Job vervloekt de dag van zijn geboorte
1 Daarna opende Job zijn mond, en vervloekte zijn dag.
2 Want Job antwoordde en zeide:
3 De dag verga, waarin ik geboren ben, en de nacht, waarin men zeide: Een jongetje is ontvangen;
4 Die dag zij duisternis; dat God naar hem niet vrage van boven; en dat geen glans over hem schijne;
5 Dat de duisternis en de schaduw des doods hem verontreinigen; dat wolken over hem wonen; dat hem verschrikken de zwarte dampen van de dag!
6 Die nacht, donkerheid neme hem in; dat hij zich niet verheuge onder de dagen van het jaar; dat hij in het getal der maanden niet kome!
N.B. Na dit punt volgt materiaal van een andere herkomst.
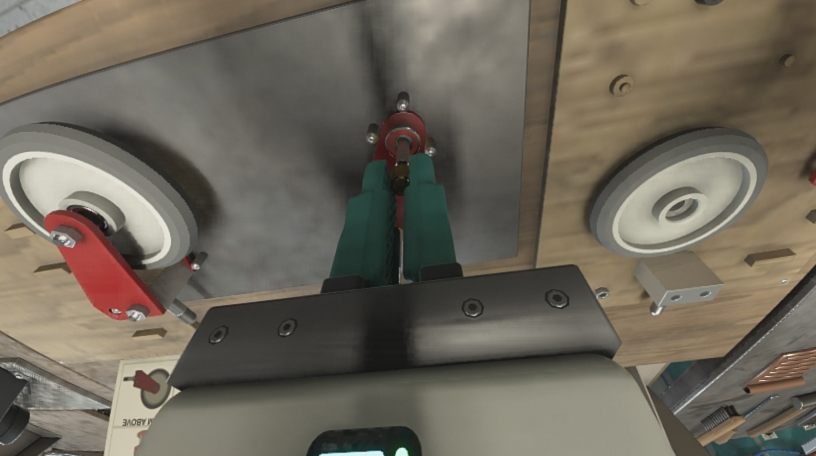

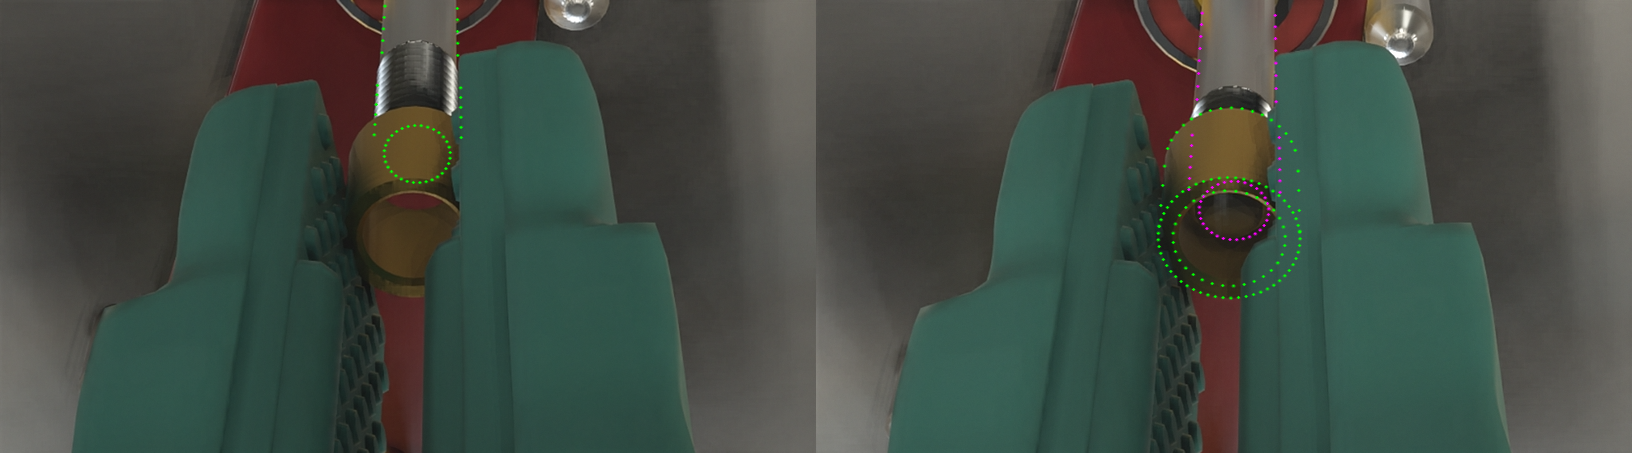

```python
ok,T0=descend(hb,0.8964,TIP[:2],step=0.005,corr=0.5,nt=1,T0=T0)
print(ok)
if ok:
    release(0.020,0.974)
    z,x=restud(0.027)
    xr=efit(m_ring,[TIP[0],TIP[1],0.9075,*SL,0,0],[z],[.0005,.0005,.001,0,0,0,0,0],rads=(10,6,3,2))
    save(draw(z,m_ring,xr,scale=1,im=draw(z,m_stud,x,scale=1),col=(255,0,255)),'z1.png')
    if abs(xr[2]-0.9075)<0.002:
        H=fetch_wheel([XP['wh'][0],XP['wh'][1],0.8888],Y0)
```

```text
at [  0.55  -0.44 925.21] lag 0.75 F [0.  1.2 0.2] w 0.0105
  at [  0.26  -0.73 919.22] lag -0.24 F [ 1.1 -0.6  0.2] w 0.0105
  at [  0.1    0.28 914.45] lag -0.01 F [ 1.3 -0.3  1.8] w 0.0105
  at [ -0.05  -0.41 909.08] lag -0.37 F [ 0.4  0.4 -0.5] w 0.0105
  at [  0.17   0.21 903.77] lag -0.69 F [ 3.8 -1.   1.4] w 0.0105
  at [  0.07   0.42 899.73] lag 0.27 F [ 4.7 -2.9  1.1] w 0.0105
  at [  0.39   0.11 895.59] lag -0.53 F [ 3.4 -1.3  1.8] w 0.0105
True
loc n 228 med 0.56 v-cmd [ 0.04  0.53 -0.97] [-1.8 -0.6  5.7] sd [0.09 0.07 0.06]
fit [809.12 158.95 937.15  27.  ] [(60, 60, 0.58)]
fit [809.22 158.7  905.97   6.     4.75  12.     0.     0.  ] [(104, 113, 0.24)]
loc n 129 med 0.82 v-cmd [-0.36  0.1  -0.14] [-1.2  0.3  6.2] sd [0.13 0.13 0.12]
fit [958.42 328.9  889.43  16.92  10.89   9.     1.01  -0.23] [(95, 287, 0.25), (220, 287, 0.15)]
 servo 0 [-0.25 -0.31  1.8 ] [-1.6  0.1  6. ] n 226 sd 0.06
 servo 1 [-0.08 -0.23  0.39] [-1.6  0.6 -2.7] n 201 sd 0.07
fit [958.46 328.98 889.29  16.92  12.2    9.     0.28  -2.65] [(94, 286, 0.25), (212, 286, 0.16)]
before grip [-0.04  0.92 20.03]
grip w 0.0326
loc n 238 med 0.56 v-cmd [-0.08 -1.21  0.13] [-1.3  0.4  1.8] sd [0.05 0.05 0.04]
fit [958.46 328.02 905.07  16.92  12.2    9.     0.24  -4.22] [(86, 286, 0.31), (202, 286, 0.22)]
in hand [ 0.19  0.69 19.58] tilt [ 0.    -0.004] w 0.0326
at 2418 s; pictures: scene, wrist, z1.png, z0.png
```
7 Ziet, die nacht zij eenzaam; dat geen vrolijk gezang daarin kome;
8 Dat hem vervloeken de vervloekers van de dag, die gereed zijn hun rouw te verwekken;
9 Dat de sterren van zijn schemertijd verduisterd worden; hij wachte naar het licht, en het worde niet; en hij zie niet de oogleden van de dageraad;
10 Omdat hij niet toegesloten heeft de deuren van mijn buik, noch verborgen de moeite van mijn ogen.
11 Waarom ben ik niet gestorven van de baarmoeder af, en heb de geest gegeven, toen ik uit de buik voortkwam?
12 Waarom zijn mij de knieën voortgekomen, en waartoe de borsten, opdat ik zuigen zou?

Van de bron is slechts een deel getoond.